Сколько она там просидела? По дороге домой она заметила свое отражение в витрине какого-то магазина: сильно похудевшее лицо, тощие ноги, торчащие сморщенные колени. Узнав, что Ынчжи разделяет ее чувства, Игён до дрожи в руках хотела набрать ее номер, хотела обнять ее хотя бы раз. Ею вдруг овладела мысль о том, что, если она хотя бы раз ощутит Ынчжи своим телом, горечь в ее душе рассеется. Испугавшись, что вот-вот поддастся этой мысли, она позвонила Суи. Игён верила, что Суи ни о чем не догадывается.

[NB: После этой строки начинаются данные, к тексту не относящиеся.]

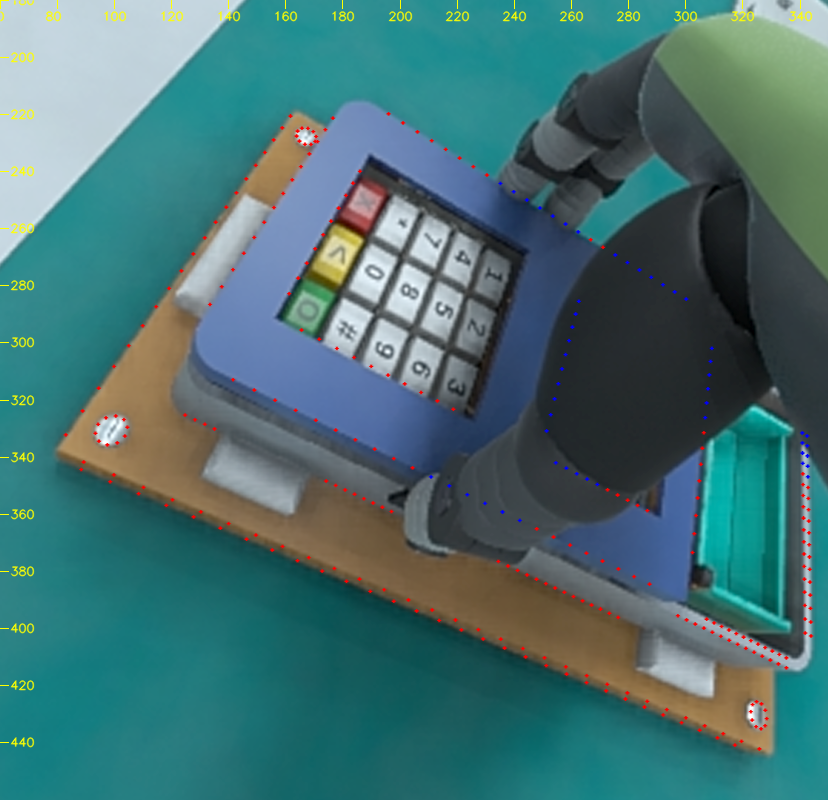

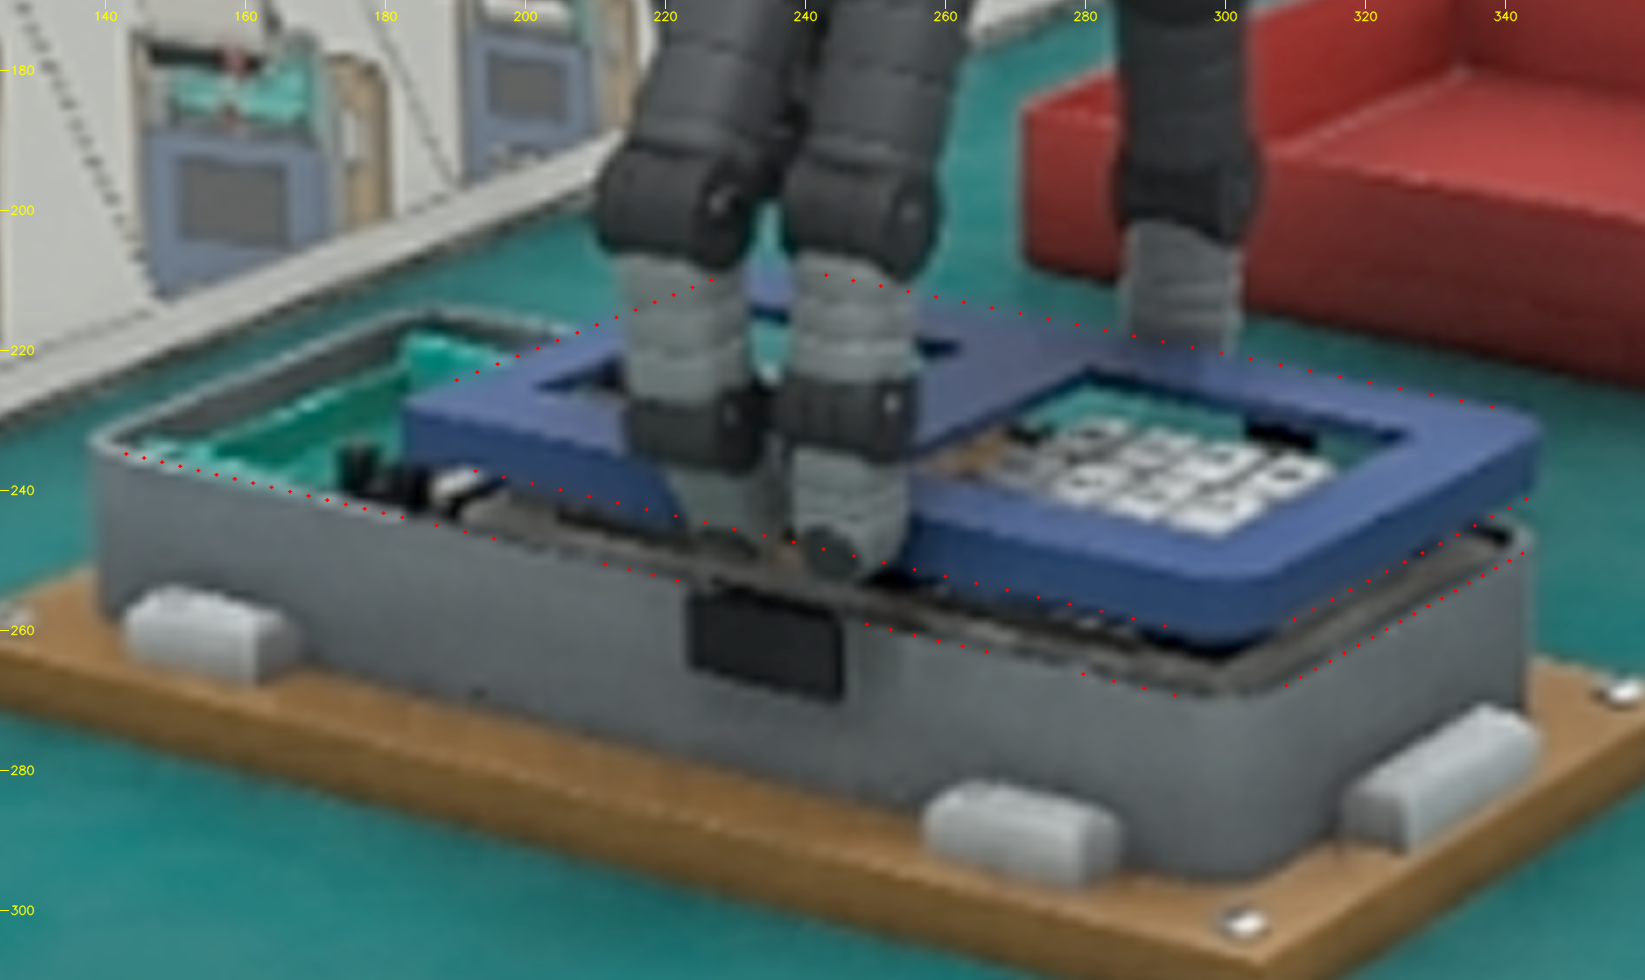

Утром у нее поднялась температура. Горло болело так, что было больно глотать. Игён лежала в кровати, и ей мерещилось, что пол под ней покосился и она вот-вот покатится вниз. Если удавалось заснуть, ей снились странные сны. Она сходила в поликлинику, где ей сделали укол и дали лекарство, но лучше не стало. По ночам голова болела так, будто ее топтали ногами. Когда Игён перестала есть даже кашу, Суи взяла ее под руку и отвела в больницу. Игён помнит, что она открыла глаза и увидела ее взволнованное лицо, а когда открыла снова, была ночь. Она молча посмотрела на Суи, лежавшую рядом на раскладушке.

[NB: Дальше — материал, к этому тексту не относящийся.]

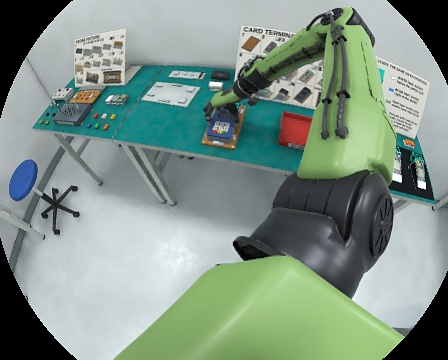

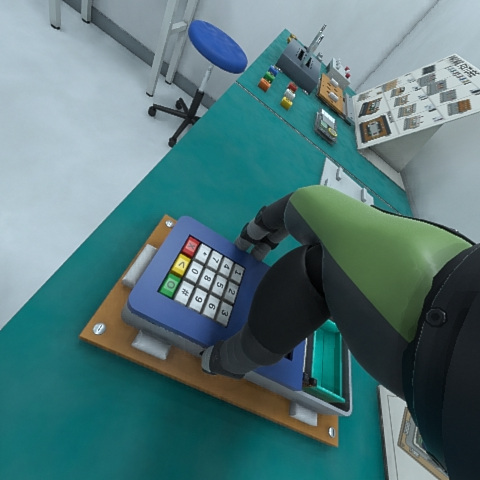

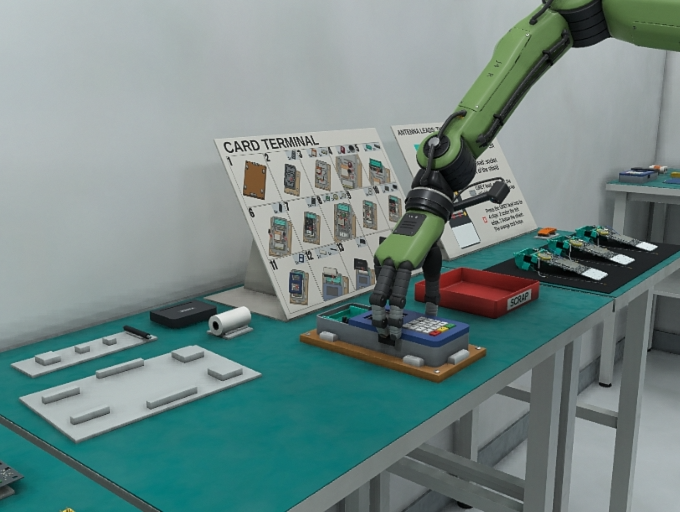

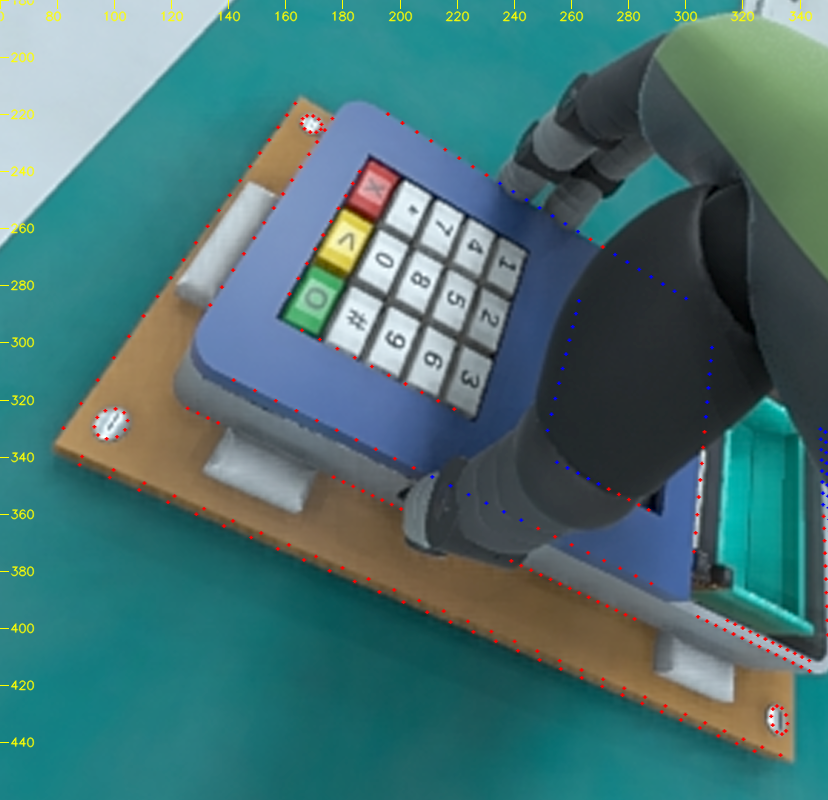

– Ты как? – спросила Суи, услышав сквозь сон, как шевельнулась Игён.
– Иди сюда.
Суи легла рядом.
– У тебя щеки ввалились. – Суи осторожно коснулась их пальцами.
– Я стала еще уродливее?
– Ага, – ответила Суи и нажала на кончик ее носа.
Несколько мгновений они молча смотрели друг на друга, словно вглядывались в неведомые миры, отраженные в их глазах.

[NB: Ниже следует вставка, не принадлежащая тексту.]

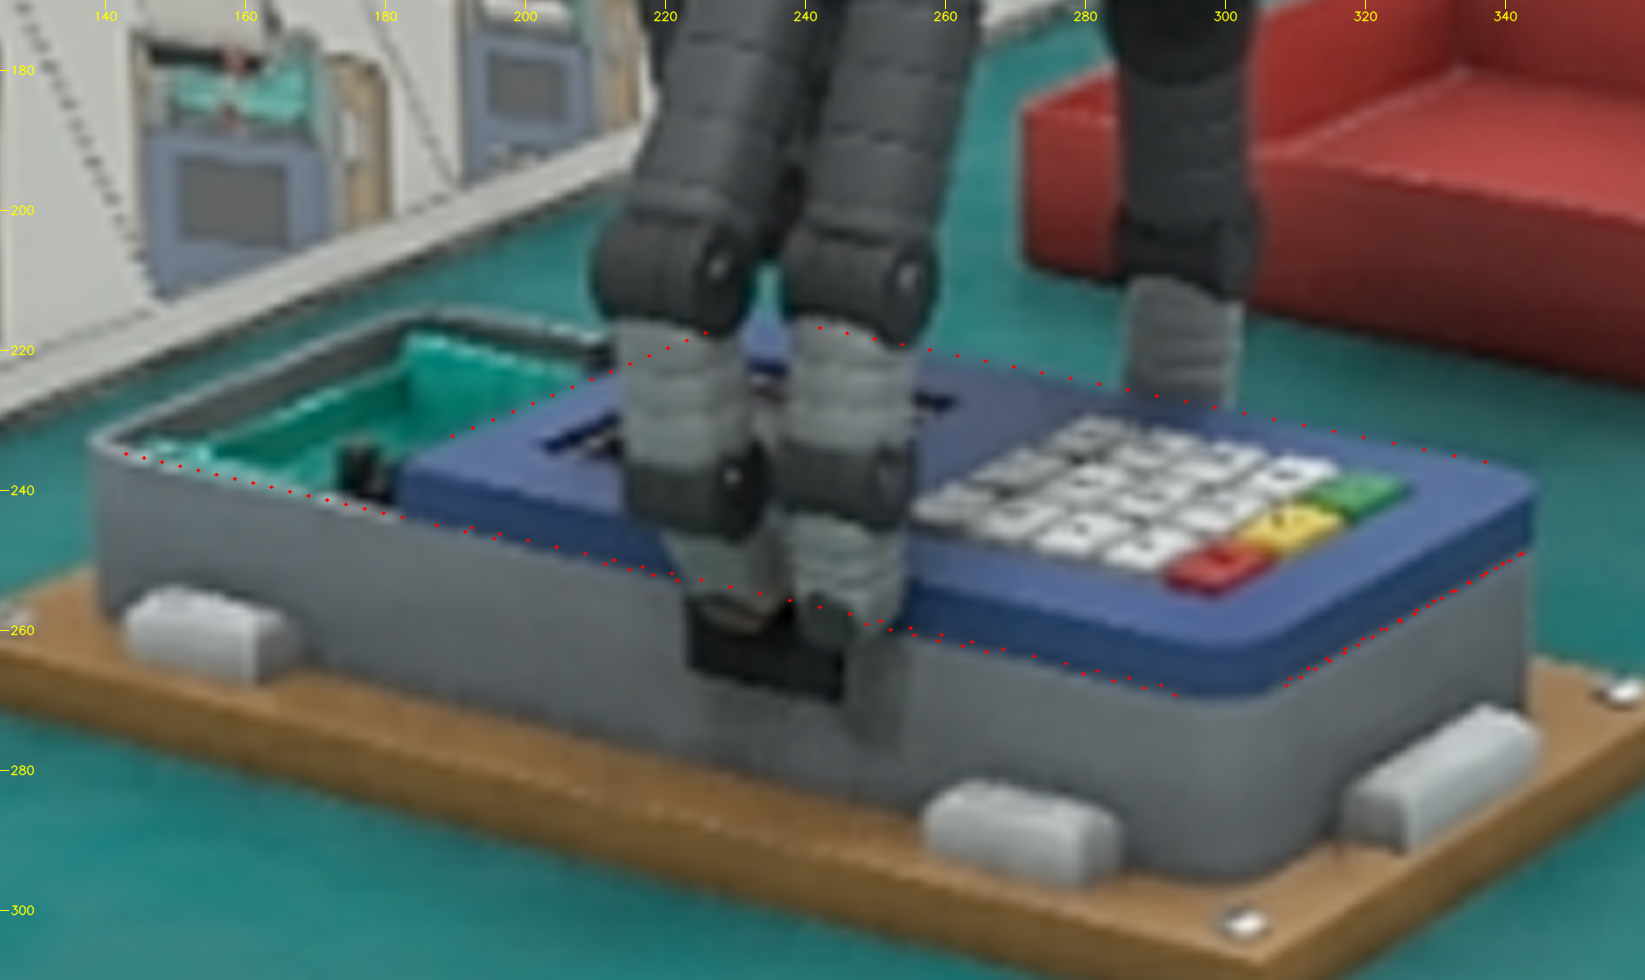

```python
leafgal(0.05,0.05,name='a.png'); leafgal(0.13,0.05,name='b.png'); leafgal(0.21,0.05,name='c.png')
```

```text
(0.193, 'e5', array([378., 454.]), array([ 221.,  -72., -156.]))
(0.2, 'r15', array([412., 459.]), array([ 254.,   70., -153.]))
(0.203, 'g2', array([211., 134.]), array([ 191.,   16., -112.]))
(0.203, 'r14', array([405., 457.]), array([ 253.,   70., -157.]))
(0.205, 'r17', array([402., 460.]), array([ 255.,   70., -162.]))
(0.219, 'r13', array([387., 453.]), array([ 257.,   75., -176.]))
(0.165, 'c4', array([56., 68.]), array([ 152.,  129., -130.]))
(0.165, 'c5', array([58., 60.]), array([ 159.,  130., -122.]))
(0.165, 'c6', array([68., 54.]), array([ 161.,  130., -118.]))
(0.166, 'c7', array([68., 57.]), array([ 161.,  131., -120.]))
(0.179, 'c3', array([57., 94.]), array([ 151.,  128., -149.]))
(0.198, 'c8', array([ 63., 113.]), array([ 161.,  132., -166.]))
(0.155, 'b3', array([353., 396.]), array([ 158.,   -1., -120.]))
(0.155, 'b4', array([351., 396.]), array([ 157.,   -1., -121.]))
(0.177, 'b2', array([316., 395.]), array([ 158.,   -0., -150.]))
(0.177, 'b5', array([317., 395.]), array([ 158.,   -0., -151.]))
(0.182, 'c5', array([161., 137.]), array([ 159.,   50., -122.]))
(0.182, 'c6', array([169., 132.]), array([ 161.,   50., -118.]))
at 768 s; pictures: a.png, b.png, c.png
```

– Не разговаривай, у тебя все горло опухло.
Игён кивнула.
– Ты спала целых двенадцать часов. Похоже, у тебя сильное обезвоживание – ты постоянно была под капельницей, но ни разу даже в туалет не сходила. Врач отчитал меня за то, что я плохо тебя кормлю, – я сказала ему, что я твоя старшая сестра. На младшую-то я не особо похожа.
Игён улыбнулась и кивнула. Они молчали.
– Прости меня, – произнесла Суи и закусила губу. – Прости, если из-за меня тебе пришлось страдать, если я тебя ранила.
Игён помотала головой. Ей стало невыносимо больно оттого, как сильно Суи ошибалась: «Нет, это не из-за тебя. Это из-за того, что я желала другую. Это я должна просить у тебя прощения».
Только спустя много лет Игён догадалась, что Суи произнесла эти слова не потому, что просто заблуждалась. Может быть, она уже тогда видела, что их отношениям пришел конец. Она видела, что эта любовь вот-вот сорвется в пропасть, знала, что их крепость, казавшаяся такой прочной, вот-вот развалится на куски. Она изо всех сил старалась подготовить себя к этому.
Игён молчала, глядя на просившую ненужного прощения Суи. Казалось, даже слова вроде «Не за что извиняться, дело не в тебе» причинят ей боль. Так ничего и не сказав, она поглаживала ее круглый, мягкий затылок. Она заставляла себя улыбнуться, но не могла. Суи тоже не улыбалась.
4Игён открыла глаза: на соседней кровати сидела Ынчжи. Она держала сумку на коленях, очевидно, ей было неловко. Игён села.
– Зачем вы пришли?
– Я звонила вам. Трубку взяла Суи. Она сообщила, что вы в больнице.
– Что вы ей сказали?
– Что я ваша подруга. Суи знала, кто я. Сказала, что слышала обо мне.
Игён промолчала.
– Я испугалась! Вы так серьезно заболели, – голос Ынчжи задрожал.
– Ничего страшного. Не нужно было приходить.
– Игён…
Игён плохо видела Ынчжи, но очки не надела. Она не знала, чего от себя ожидать, если вновь увидит ее прекрасное лицо.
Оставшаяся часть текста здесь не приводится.